WRITING to the chairman of the National Association of Building Societies, the Labor leader says: "A house should be an expression of a personality, and wherever it is possible it ought to be owned, not merely rented. Would that every workman could own his own house, just as he owns his clothes."

There would be no difficulty whatever in realizing this aspiration once the [Commonwealth Land Party] C. L. P. plan were in operation. It is the mystery in which the lawyers have shrouded the business of owning a house that has contributed to prevent their owner ship by those residing in them. Let the land be restored to the community, and its full annual rent be collected into the public treasury, and there would be no more "buying or selling" of land. The buying or selling of the house would then be a perfectly simple transaction, and as easily effected as the buying or selling of a loaf of bread, a hat, or any other product of human labor. No lawyer would be needed: the builder of the house would sell and give a receipt to the purchaser, which receipt would be evidence of title; subsequent sales would be a matter of mutual agreement between a willing buyer and a equally willing seller, and the original receipt, endorsed with a record of the subsequent transfer of interest in the house, would pass in return for the purchase money, and would remain with the new owner as his title. This could be repeated each time the property changed hands. No matter who might own the house, the same obligation to pay the full annual rent of the land would rest and remain upon the occupier of the site. Just as the purchaser of a leasehold house today takes over the obligation to pay the agreed ground rent upon which the lease was granted, so the purchaser of the house (or other building or fixed improvement) upon the site would take over the obligation to pay the rent of the land.
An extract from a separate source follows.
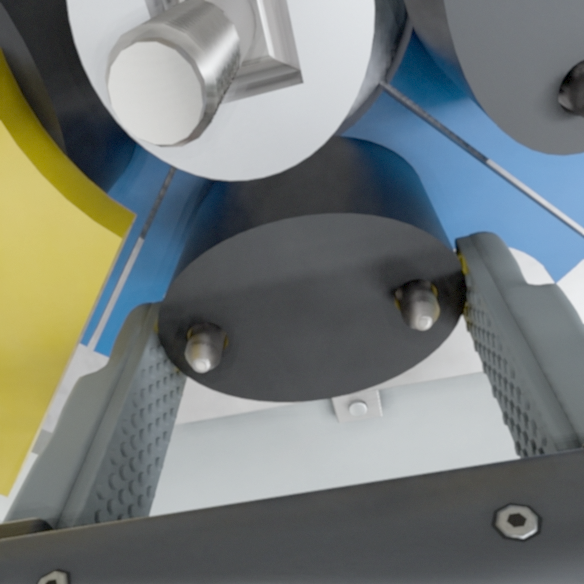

If Mr. MacDonald really means what he wrote, let him have the courage to abandon the timeserving "Land Policy" of his party a policy framed in the interests of the Land Lords and come honestly into the open as an opponent of these parasites upon the community. Today, in spite of his words, he is fighting on their side. Commonweal, London, England.

EVERY permanent improvement of the soil, every railway and road, every bettering of the general condition of society, every facility given for production, every stimulus supplied to consumption, raises rent. The land owner sleeps, but thrives. He alone, among all the recipients in the distribution of products, owes everything to the labor of others, contributes nothing of his own. He inherits part of the fruits of present industry, and has appropriated the lion's share of accumulated intelligence.

THE justice of the Pittsburgh tax plan rests upon the principle of equal rights to the earth that has been recognized by such great statesmen and philosophers as Thomas Jefferson, Abraham Lincoln and Henry George, and upon the fact that land values are socially created, growing with the growth of population and the extension of public improvements, and are, therefore, in a peculiar sense, a natural and logical source of public revenue. PERCY R. WILLIAMS in Kiwanis Magazine.